The Recruitment Theory of Language Origins

Leo Meyerovich recently started a thread on LtU asking about Historical or sociological studies of programming language evolution?. I've been meaning to post a paper on this topic to LtU for awhile now, but simply cherrypicking for the opportune time to fit it into forum discussion. With Leo's question at hand, I give you an interesting paper that models language evolution, by artificial intelligence researcher Luc Steels. Steels has spent over 10 years researching this area, and his recent paper, The Recruitment Theory of Language Origins, summarizes one of his models for dealing with language evolution:

The recruitment theory of language origins argues that language users recruit and try out different strategies for solving the task of communication and retain those that maximise communicative success and cognitive economy. Each strategy requires specific cognitive neural mechanisms, which in themselves serve a wide range of purposes and therefore may have evolved or could be learned independently of language. The application of a strategy has an impact on the properties of the emergent language and this fixates the use of the strategy in the population.
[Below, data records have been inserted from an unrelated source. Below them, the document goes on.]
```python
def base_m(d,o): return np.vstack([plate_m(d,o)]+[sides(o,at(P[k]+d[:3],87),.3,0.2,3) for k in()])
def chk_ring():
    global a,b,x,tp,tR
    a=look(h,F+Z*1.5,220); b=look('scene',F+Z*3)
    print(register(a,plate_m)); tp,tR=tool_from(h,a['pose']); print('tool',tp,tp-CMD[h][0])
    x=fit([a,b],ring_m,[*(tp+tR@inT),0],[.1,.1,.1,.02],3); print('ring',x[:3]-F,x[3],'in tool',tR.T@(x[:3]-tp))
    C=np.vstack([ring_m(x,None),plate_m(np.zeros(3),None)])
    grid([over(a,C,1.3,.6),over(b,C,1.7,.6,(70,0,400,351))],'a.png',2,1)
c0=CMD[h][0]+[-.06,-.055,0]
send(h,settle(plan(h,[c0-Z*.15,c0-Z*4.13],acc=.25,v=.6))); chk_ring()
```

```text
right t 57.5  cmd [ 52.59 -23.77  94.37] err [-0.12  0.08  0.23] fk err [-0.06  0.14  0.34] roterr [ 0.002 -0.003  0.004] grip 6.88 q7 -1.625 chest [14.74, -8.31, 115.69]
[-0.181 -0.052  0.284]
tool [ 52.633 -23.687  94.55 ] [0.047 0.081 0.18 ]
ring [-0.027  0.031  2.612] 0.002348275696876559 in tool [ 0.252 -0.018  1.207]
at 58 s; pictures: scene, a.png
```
Although neurological evidence can be used to show that certain cognitive neural mechanisms are common to linguistic and non-linguistic tasks, this only shows that recruitment has happened, not why. To show the latter, we need models demonstrating that the recruitment of a particular strategy and hence the mechanisms to carry out this strategy lead to a better communication system. This paper gives concrete examples how such models can be built and shows the kinds of results that can be expected from them.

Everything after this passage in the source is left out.